Ben Witter, a Hamburg journalist, gave the following eyewitness account of the raid:
“…I saw people running away, they were burning like torches, and our car was jolting over dead people. Because of the heat the bodies had shrunk and we thought they were children, but they were adults. This attack was concentrated on an area where many working men lived but which also contained a lot of factories. The whole area was crossed by canals and most of the people tried to leap down into them but the water was on fire.”
Within an hour, the districts of Rothenburgsort, Hammerbrook, Borgfelde, and South Hamm were completely devastated. Tens of thousands of civilians died in the inferno. All surviving non-essential civilians were told to leave the city and 900,000 people fled from the city centre.
The following night of the 28th-29th 777 Lancasters, Halifaxes, Stirlings and Wellingtons were dispatched to bomb Hamburg once again. There was a growing rate of aborted sorties and loss of aircraft, despite the successful use of window to hamper German radar. This night, 78 crews would abort, and the Luftwaffe “Wild Boar” fighters would take out 18 of the 28 bombers destroyed that night. The raid, once again, was a devastating blow to the city, but with a much lower loss of life due to the mass evacuation the day before. There was another raid on the night of August 2nd-3rd under more adverse weather conditions. In total, Operation Gomorrah had dispatched 3,095 sorties (a little under half being Lancasters) dropping almost 8,600 tons of bombs, nearly half of them incendiaries. 87 RAF and 21 USAAF bombers were lost during the operation. 800 German military personnel were killed in the attacks and around 46,000 civilians died. Half of Hamburg city was destroyed, 580 factories were wiped out. However, the U-boat yards did not receive significant damage and the Klockner aero-engine plant was never hit.
The ”Wild Boar” strategy proved successful in contrast to previous and rather restrictive systems for Luftwaffe fighters. Giving fighters free range to engage bombers with a lot more autonomy from ground directives and in conjunction with pre-arranged anti-aircraft altitude limits, gave pilots the freedom they needed to engage the enemy effectively. Bomber Command’s Berlin raids at the end of August, 1943, would see a dramatic increase in losses, primarily due to the Luftwaffe’s new freelance style Night Fighter tactics.

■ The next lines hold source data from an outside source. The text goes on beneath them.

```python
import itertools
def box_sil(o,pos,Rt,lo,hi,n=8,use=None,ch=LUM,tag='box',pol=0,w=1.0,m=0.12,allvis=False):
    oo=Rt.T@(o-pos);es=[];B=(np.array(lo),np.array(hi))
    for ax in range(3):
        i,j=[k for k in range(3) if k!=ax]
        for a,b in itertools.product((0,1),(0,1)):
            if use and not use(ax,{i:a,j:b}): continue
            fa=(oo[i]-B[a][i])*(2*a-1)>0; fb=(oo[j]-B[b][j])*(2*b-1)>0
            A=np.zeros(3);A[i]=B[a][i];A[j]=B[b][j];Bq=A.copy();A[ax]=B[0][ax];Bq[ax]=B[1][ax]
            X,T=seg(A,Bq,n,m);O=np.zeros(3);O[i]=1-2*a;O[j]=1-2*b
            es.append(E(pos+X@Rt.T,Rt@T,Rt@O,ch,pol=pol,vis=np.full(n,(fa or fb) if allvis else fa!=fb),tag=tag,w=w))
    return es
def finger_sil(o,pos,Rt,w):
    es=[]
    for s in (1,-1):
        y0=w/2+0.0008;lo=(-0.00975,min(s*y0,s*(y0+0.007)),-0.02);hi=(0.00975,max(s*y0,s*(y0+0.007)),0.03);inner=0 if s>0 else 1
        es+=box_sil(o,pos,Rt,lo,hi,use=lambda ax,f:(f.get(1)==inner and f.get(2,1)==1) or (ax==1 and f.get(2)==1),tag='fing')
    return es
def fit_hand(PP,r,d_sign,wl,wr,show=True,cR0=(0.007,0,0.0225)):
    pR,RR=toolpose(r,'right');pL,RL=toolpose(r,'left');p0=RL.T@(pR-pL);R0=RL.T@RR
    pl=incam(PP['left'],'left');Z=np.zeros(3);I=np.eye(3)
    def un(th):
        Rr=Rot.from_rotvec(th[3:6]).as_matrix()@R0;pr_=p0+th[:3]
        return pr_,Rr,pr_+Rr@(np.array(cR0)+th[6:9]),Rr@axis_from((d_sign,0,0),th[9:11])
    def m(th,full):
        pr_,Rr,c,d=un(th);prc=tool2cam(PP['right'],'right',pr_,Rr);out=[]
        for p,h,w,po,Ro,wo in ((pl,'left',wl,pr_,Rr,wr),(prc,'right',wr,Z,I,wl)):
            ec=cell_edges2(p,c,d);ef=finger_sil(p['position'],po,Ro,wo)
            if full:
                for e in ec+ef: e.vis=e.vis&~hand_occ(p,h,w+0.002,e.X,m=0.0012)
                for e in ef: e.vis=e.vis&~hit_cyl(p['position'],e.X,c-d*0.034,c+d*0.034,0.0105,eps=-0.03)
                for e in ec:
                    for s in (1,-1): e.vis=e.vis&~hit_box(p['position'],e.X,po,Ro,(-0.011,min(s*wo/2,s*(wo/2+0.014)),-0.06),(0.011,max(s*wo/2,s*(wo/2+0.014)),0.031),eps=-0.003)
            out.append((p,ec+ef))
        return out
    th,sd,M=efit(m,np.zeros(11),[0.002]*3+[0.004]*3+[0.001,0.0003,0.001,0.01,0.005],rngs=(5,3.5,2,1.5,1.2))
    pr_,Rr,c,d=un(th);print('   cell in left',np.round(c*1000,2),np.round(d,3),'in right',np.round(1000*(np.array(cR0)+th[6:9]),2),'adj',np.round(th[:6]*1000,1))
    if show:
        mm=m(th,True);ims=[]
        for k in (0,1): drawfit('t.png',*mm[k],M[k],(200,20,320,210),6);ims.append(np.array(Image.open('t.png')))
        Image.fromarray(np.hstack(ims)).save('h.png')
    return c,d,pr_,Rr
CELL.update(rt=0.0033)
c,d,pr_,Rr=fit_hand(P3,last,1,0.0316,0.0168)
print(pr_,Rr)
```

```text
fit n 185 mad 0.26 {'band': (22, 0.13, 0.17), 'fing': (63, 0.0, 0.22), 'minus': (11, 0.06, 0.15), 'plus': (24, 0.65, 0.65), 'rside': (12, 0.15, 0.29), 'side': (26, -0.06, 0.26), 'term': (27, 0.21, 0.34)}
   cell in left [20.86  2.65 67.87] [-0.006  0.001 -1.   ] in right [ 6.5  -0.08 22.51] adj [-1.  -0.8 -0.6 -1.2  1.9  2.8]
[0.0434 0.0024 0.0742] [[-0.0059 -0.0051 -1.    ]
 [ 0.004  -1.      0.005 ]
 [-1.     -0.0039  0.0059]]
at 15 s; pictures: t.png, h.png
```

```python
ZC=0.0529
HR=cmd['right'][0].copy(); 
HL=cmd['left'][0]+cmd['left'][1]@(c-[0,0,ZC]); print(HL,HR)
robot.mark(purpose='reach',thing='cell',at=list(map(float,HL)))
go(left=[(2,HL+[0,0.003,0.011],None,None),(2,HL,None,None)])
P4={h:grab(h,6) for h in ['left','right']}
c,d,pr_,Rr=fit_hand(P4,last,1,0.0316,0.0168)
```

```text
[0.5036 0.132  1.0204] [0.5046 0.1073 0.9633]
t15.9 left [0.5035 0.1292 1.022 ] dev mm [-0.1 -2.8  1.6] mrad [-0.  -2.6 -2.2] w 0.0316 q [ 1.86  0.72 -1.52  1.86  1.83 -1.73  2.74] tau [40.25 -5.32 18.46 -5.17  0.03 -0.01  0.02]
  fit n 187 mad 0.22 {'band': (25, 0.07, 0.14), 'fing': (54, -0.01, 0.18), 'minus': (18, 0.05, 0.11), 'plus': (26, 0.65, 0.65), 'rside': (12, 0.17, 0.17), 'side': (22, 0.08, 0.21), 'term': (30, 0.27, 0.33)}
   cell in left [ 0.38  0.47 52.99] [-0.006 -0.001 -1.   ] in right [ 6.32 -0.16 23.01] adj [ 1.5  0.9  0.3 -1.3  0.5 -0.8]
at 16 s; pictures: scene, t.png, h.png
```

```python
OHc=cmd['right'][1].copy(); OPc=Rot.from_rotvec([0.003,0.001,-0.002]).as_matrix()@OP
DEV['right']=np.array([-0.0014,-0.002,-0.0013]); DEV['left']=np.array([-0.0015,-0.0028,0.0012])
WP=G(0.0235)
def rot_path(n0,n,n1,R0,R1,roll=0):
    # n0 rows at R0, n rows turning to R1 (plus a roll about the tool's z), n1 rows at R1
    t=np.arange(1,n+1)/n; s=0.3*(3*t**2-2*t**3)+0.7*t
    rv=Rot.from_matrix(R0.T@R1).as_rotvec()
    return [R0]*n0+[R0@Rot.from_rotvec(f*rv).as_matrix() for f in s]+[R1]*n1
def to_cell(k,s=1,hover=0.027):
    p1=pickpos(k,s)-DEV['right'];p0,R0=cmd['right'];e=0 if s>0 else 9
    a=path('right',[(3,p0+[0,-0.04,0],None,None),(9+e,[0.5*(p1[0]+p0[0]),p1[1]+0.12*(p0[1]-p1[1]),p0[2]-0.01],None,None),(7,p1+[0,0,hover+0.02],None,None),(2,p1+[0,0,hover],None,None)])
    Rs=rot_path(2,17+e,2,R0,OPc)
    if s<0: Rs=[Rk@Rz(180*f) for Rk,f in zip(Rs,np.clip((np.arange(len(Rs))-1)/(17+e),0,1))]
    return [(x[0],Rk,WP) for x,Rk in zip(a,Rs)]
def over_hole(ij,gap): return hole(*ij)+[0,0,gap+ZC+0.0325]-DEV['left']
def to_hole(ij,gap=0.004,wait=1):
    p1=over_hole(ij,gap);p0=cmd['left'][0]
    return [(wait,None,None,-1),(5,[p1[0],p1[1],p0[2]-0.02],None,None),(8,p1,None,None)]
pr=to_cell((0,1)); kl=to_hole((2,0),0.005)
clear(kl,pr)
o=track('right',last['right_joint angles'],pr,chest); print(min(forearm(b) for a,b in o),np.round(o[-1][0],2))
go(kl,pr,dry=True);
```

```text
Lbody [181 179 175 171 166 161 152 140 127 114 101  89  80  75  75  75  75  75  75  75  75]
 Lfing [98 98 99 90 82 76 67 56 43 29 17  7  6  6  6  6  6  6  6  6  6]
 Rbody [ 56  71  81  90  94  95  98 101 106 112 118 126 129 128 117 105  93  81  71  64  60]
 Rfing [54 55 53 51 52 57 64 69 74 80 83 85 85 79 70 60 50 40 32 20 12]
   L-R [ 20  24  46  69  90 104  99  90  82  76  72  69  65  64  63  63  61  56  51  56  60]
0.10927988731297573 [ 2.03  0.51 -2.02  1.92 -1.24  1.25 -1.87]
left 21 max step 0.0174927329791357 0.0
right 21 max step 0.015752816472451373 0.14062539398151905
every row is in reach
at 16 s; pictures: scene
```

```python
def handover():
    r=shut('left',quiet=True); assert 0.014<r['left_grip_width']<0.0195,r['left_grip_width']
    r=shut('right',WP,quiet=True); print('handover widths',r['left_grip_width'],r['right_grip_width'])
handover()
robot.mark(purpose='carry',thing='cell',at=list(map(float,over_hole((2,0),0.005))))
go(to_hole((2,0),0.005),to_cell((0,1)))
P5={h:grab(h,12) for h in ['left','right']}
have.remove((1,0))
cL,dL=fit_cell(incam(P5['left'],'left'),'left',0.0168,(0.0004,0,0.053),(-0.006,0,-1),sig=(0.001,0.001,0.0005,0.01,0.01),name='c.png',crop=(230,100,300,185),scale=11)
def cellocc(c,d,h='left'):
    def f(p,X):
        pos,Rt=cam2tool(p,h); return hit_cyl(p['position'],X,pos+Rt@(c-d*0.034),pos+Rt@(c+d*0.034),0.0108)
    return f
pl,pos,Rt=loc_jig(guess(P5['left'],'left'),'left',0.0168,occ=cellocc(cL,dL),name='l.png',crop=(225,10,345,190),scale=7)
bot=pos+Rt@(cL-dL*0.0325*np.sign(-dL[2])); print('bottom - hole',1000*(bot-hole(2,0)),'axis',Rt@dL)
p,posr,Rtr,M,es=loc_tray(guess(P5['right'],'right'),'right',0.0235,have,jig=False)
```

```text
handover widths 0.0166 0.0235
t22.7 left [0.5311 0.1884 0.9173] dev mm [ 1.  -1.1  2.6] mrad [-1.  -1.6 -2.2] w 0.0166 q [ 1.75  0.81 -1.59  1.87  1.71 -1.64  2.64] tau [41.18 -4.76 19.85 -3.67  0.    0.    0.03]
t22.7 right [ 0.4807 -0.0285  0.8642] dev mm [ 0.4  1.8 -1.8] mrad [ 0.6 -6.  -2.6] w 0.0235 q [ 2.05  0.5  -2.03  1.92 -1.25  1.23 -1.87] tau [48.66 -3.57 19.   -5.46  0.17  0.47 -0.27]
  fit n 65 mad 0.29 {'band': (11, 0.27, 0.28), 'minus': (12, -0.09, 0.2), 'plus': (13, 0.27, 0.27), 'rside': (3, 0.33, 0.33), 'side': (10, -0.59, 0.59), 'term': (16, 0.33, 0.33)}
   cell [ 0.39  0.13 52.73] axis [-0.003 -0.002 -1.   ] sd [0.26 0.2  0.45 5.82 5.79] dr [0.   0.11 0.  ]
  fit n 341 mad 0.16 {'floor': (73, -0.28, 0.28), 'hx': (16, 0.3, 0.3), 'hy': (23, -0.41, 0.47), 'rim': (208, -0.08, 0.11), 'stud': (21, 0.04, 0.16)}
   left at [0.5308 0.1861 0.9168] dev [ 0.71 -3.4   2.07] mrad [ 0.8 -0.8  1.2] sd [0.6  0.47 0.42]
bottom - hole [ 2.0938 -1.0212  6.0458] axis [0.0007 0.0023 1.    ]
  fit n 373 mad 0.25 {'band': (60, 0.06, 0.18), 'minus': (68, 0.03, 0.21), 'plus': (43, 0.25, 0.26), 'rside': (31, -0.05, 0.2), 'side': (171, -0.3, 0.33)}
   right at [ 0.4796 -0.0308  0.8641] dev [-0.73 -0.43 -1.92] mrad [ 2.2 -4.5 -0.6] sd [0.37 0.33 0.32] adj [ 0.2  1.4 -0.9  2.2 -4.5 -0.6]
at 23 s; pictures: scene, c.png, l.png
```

The Battle of Hamburg was, for the most part, designed to demoralise the enemy. It is debatable as to how effective this strategy was, and if it had any real impact on shortening the war at all. The U-boat shipyards were lightly damaged but the main hindrance in returning to full operation was the death of many workers during the firestorm on the morning of the 28th of July, 1943. The terrible loss of civilian life in Hamburg would be overshadowed by the bombing of Dresden just eighteen months later. In the meantime, the RAF and the Luftwaffe would rapidly evolve their offensive and defensive strategies in an incredible display of ingenuity, heroism, insanity, and loss of life.
Technically what they did to Hamburg was a war crime.